I see no evidence any Black person ever suffered discrimination. I'm not buying that nonsense.
Anyway, as for evidence, we can start with the very amusing book, "Fashionable Nonsense", or Susan Haack's "Memoirs of a Passionate Modereate".
Your analogy is a fail. I was specific about what evidence I asked
epepke for.
I have 3 college degrees from 2 different colleges and none of the required courses outside on one's major ever went beyond reading, writing, math, some very basic sociology or a related 'ology', and a second language. There is no way a specific course in women's studies was ever mandatory in any university. That is much too far afield from the basics to be a cross major requirement.
Such a claim about required courses in university is hardly analogous to evidence of a well known condition in society like segregation.
But before we waste time on a pissing contest, let me reframe what my objections are to all these claims about how the women's movement went too far, became extreme, was its own worst enemy, yadda yadda.

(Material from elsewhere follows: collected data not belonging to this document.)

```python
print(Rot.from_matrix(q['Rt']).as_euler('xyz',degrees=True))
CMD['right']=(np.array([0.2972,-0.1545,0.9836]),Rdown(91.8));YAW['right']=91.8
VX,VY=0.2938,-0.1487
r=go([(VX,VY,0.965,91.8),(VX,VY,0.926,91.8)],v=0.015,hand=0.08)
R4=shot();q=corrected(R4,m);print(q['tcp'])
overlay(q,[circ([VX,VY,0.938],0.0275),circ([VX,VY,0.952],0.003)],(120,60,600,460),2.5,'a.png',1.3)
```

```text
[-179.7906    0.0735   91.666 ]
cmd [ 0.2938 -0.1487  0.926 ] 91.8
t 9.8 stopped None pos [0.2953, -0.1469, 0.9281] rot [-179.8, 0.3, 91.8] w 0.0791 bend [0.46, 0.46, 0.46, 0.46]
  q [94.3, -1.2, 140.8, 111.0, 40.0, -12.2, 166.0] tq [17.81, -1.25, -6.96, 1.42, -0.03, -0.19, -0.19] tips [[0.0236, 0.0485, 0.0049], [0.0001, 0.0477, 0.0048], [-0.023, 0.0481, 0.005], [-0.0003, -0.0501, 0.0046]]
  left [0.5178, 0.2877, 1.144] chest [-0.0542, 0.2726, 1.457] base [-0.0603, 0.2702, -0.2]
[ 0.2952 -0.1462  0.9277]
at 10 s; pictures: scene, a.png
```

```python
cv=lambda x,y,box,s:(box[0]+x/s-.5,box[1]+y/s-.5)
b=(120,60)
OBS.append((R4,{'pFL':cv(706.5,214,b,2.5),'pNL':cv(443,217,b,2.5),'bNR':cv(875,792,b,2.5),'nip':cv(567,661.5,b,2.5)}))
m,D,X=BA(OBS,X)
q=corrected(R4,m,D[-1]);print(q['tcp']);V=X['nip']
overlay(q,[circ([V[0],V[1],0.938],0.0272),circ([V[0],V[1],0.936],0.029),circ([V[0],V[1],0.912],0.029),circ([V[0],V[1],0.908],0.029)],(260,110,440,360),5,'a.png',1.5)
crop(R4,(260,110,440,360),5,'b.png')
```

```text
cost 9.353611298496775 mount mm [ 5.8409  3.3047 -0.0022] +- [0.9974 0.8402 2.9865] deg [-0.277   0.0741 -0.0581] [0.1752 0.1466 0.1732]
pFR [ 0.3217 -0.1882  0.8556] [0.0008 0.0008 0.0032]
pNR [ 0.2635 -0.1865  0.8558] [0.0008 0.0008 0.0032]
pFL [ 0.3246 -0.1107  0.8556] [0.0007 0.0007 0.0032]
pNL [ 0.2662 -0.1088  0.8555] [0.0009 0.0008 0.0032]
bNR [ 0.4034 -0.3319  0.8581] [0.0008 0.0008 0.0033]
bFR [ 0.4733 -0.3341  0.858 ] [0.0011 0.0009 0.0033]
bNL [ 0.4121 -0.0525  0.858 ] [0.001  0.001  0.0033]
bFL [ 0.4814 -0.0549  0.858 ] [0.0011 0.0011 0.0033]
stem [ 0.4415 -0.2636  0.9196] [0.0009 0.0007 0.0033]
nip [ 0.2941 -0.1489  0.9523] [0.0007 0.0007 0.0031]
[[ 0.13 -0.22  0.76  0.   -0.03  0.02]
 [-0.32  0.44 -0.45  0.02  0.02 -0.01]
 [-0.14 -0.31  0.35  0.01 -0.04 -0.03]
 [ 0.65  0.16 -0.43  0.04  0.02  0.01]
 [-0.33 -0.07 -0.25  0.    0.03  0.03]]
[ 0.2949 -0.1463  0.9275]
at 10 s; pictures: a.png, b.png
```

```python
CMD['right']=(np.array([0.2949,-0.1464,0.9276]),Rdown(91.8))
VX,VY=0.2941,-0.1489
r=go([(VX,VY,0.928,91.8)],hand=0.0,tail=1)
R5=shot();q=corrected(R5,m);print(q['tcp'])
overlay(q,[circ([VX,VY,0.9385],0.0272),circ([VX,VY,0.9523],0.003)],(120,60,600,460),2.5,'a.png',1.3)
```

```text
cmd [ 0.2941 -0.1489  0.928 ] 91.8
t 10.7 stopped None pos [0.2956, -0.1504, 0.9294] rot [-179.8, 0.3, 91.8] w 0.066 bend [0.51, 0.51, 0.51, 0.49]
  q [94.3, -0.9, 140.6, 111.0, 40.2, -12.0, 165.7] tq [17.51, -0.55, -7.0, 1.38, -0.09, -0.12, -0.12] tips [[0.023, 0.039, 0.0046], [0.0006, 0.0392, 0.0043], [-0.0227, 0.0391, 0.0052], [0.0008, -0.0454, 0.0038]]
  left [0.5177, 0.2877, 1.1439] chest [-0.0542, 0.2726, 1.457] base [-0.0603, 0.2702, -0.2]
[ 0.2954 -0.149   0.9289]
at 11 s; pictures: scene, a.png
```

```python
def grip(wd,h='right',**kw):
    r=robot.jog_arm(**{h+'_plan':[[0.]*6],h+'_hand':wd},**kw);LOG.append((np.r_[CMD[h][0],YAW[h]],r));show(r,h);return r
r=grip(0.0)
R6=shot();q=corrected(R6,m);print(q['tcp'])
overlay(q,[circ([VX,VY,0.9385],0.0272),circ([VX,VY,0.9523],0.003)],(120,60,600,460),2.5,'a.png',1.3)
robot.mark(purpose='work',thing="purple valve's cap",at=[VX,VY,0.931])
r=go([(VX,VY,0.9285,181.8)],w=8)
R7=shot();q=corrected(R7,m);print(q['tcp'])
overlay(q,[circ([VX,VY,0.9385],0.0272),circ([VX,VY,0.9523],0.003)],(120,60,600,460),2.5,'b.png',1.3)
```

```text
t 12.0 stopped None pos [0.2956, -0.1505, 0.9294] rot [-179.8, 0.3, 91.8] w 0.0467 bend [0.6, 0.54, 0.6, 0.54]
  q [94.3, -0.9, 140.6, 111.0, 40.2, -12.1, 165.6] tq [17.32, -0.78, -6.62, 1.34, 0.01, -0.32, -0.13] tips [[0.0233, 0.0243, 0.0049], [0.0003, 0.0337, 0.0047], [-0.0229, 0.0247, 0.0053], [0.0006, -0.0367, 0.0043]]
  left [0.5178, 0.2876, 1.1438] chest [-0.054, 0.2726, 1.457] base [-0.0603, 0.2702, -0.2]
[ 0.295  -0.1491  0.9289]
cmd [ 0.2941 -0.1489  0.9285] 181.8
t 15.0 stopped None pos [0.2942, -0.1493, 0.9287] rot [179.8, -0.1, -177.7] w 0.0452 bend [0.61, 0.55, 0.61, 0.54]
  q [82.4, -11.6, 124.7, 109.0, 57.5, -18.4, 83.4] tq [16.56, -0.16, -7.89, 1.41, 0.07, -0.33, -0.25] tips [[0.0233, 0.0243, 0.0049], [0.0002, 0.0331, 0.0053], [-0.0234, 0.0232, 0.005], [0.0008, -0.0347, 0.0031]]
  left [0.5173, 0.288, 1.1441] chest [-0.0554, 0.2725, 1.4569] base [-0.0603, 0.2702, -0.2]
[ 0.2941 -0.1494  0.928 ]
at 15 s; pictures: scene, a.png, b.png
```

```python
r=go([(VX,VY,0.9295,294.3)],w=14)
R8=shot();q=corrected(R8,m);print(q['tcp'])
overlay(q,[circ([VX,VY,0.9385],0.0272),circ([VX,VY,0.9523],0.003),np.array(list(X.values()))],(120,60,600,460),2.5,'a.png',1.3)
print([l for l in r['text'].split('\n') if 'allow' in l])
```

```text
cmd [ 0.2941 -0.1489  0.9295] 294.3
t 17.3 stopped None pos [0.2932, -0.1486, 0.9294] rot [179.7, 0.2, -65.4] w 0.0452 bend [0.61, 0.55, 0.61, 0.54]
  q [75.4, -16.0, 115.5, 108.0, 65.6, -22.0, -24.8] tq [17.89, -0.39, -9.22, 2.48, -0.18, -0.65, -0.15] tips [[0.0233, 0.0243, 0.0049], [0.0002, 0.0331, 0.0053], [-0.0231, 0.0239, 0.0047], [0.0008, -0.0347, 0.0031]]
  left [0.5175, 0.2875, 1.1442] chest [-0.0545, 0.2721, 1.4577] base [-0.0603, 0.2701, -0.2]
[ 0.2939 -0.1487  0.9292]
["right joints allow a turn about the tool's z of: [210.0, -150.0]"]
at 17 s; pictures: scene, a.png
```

There are two hypotheses here to explain observed events/groups/individual activists. One hypothesis is the above description is a true representation, "the women's movement went too far, became extreme, was its own worst enemy, yadda yadda". But the narrative I believe I observed was that the opposition to the changes that were being sought focused on extreme elements and used them as examples supporting the opposition's objections. It goes on today and more than a few people are fooled by it.
The birth control mandate included in a preventative care mandate becomes evidence Obama is out to gut religious freedom. "Liberals" becomes a dirty word associated with some kind of bizarre socialist/communist anti-capitalism group, the likes of which I've only seen in a tiny left fringe which includes the Socialists Worker's Party.
When the opposition fights a movement like social change this absurd exaggeration and drawing attention to any fringe group or individual is a natural progression of events. Or, the leaders of the movement for change are depicted as radical by people who've never heard or read the actual position of the leader. The false rumor becomes believed fact as it is passed from person to person.
At the time of the civil rights movement, a lot of people, including powerful people in our own government, painted Martin Luther King as a crazy radical commie. Were the Black Panthers their own worst enemy? Probably. But did they represent the main arm of the Civil Rights movement? No.
There are differences. Women were (and are) an integrated group that experienced unequal treatment. Blacks were not integrated. So there are some categorical differences between the two movements. The changes the blacks accomplished are more visible. But the women's movement also made great progress. Both groups are on a higher but not yet quite equal plateau. To see the women's movement as ineffective, taken over by its own worst enemy radicals and so on, while the black civil rights movement's radicals have faded and others like MLK and Rosa Parks seen as heroes, it's because of the nature of the social change, not because the leaders were that much different overall.